Why they never developed it is beyond me.

They do have telephone options: SIP. It'll run on any wifi covered area. Companies, campusses, whole city blocks. Particular the N810 WiMax version is pretty 'far reaching'. If the mini-SD slot were not so inconveniently positioned on the N800 a miniSD 3G/GPRS card with a driver could reach the world over SIP.

No doubt Symbian will be challenged by some form of Unix in the future. In the end we will see hardware with a virtual machine BIOS and BIOS-drivers. Running any OS: Java, Symbian or what ever ticks your fancy.

It is nice to notice that it's now official. Check out hardware specs of E90 and N810; E90 running maemo was strongly rumored here in Finland 😉

Everyone here's talking about the possibility of Linux replacing Symbian underneath S60, and I think for the reasons given (the technical investment in Symbian), this won't be an initial move by Nokia (maybe somewhere down the line...)
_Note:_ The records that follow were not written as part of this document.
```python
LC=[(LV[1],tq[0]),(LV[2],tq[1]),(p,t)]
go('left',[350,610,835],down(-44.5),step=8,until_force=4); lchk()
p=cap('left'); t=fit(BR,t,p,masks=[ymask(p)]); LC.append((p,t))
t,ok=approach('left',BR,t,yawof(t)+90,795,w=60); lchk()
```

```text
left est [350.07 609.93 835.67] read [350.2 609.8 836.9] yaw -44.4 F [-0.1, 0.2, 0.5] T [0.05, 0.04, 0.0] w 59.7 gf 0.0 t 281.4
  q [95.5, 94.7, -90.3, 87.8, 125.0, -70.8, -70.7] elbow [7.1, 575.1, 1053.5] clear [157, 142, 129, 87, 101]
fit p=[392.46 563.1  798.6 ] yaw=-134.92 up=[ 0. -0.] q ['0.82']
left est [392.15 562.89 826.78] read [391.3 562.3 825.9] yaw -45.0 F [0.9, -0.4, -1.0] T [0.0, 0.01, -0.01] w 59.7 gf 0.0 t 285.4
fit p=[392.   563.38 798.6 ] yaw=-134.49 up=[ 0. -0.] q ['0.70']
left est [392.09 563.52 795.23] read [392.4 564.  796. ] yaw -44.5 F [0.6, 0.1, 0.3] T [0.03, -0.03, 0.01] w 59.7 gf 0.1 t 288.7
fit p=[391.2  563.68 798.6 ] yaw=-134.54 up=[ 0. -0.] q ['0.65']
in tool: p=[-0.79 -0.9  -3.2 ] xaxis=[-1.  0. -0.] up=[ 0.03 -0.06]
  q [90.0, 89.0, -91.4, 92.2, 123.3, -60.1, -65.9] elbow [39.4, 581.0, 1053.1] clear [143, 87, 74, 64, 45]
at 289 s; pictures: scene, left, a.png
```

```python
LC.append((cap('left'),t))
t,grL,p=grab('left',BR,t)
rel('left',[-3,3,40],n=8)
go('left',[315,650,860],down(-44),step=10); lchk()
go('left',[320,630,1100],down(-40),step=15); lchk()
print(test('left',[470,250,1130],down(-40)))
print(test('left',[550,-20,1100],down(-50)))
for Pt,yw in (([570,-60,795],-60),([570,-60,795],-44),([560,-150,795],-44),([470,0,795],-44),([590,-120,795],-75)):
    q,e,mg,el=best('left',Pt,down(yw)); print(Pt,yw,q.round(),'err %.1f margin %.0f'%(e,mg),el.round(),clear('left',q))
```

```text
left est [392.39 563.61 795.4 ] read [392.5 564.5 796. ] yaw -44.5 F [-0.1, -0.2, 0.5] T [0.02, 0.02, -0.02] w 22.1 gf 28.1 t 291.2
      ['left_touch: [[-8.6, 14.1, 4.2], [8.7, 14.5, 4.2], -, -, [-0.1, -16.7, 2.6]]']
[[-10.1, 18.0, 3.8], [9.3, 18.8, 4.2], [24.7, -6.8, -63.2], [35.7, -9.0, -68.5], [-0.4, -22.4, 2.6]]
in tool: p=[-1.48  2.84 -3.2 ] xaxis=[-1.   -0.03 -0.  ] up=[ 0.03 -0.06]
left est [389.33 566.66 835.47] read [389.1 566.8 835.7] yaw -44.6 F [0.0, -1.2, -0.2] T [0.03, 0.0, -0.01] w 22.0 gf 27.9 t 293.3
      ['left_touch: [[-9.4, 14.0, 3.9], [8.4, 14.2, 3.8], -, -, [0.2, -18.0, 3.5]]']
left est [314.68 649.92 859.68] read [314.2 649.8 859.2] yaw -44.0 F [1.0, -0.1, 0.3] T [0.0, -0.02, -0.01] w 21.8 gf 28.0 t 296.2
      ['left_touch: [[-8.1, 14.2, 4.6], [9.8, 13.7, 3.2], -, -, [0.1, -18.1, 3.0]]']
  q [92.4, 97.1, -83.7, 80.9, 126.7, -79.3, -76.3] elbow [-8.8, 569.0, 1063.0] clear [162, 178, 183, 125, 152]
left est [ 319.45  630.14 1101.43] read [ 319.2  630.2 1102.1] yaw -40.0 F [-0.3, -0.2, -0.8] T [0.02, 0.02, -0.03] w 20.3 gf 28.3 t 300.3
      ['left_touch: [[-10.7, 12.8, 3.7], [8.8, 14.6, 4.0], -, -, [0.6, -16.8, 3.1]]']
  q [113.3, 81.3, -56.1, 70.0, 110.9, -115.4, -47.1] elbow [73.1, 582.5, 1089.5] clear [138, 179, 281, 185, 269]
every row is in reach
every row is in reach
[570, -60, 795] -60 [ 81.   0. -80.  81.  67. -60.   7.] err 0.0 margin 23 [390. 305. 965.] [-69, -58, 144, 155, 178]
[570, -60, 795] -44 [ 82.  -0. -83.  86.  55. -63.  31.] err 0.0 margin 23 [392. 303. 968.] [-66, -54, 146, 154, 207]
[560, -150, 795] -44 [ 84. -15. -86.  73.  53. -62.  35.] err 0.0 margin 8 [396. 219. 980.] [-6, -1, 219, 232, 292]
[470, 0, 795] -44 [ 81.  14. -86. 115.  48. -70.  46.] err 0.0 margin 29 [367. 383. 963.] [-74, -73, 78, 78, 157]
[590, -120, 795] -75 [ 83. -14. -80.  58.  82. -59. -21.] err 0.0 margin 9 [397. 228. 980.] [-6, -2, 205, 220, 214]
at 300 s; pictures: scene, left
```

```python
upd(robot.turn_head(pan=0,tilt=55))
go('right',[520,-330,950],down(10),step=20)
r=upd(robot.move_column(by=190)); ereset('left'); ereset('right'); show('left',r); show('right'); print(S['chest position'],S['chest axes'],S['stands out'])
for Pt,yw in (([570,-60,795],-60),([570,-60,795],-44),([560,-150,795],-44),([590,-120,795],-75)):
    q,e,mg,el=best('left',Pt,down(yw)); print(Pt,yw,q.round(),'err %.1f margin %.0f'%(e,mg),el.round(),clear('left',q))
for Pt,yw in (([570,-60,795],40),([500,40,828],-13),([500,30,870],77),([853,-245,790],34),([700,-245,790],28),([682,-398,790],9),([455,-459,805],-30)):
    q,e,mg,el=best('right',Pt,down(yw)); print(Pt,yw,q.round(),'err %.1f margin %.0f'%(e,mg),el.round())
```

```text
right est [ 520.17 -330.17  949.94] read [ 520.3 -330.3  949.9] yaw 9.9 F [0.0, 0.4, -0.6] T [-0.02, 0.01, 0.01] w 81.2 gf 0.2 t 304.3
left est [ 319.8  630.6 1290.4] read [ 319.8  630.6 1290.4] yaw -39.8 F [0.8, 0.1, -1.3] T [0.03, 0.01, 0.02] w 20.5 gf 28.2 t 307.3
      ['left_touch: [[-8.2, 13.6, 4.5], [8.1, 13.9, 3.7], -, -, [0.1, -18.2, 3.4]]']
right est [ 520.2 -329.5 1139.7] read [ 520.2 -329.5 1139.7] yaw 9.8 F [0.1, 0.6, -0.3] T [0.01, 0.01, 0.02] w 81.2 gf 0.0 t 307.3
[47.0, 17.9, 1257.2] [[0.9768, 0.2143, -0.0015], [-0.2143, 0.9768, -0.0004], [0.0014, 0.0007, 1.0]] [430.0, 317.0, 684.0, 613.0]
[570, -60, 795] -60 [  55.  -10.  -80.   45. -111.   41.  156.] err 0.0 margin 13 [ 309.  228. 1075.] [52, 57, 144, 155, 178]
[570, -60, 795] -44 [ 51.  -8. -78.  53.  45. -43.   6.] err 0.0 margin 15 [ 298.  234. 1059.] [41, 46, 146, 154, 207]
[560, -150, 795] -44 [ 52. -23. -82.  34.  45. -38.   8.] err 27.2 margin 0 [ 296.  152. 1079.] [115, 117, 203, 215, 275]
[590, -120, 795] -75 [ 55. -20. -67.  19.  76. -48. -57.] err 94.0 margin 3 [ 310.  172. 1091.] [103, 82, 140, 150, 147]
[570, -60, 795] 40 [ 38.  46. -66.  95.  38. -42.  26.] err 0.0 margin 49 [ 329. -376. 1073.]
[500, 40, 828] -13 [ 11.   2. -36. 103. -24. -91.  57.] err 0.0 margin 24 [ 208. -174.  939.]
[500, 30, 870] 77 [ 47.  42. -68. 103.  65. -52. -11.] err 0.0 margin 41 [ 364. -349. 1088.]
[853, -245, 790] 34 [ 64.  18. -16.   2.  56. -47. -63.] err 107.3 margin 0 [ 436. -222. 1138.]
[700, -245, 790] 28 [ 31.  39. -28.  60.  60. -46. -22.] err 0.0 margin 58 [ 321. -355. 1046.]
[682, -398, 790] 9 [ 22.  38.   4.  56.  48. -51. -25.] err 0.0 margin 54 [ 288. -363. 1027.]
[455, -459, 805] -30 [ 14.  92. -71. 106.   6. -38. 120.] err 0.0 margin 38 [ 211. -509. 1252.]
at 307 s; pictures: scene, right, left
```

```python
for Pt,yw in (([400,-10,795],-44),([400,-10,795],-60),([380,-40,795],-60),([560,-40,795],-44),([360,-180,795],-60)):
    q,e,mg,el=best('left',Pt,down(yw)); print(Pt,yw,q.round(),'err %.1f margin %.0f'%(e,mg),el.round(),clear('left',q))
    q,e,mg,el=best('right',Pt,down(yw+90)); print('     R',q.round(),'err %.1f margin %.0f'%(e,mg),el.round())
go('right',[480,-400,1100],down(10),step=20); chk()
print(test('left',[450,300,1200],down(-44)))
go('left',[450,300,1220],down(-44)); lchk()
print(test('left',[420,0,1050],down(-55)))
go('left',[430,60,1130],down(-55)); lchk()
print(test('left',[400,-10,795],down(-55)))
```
What no one's talking about is Linux as a replacement for the proprietary Nokia OS that underlies, or is, S40. To me, this makes much more sense. S40 has become increasingly sophisticated to the point where it is almost a slightly less capable version of S60, even to the extent of multitasking in Java (S40 5th Edition?). I say almost as S40 is not a smartphone OS because it doesn't allow 3rd parties to program the native OS in a non-sandboxed way (this is the only reliable differentiator to my mind). Phones and "smartphones" must and will merge, so we have one continuous spectrum of device capabilities rather an artificial delineation. S40 must either stagnate and be for the chop, or improve. To improve it must become S60 in a de-facto if not literal, sense (or in practice be replaced by S60). Either way, we will see a trend for the OS underlying low end devices to become more sophisticated - this is the nature of technological progression. Note this does NOT mean low end phone UIs will become more complicated and traditionally "smartphone"-like, it simply means the underlying OS can support more sophisticated functionality to pass onto the user in simpler forms. Competition will come in this market area from Android, and Nokia must compete, especially bearing in mind Linux & Android being free and Symbian having a price tag.

*Ultimately* either S60 will eat S40, or vice versa, but either way ultimately they will merge and become one and the same. Nothing else makes sense (though of course at the user level, there will be a spectrum of devices and prices of increasing sophistication from the very low end). I suspect that like Apple did with OSX moving to Intel, there will be an internal Nokia project moving S60 to Linux and probably a much farther advanced project moving S40 to Linux, or possibly these are one and the same.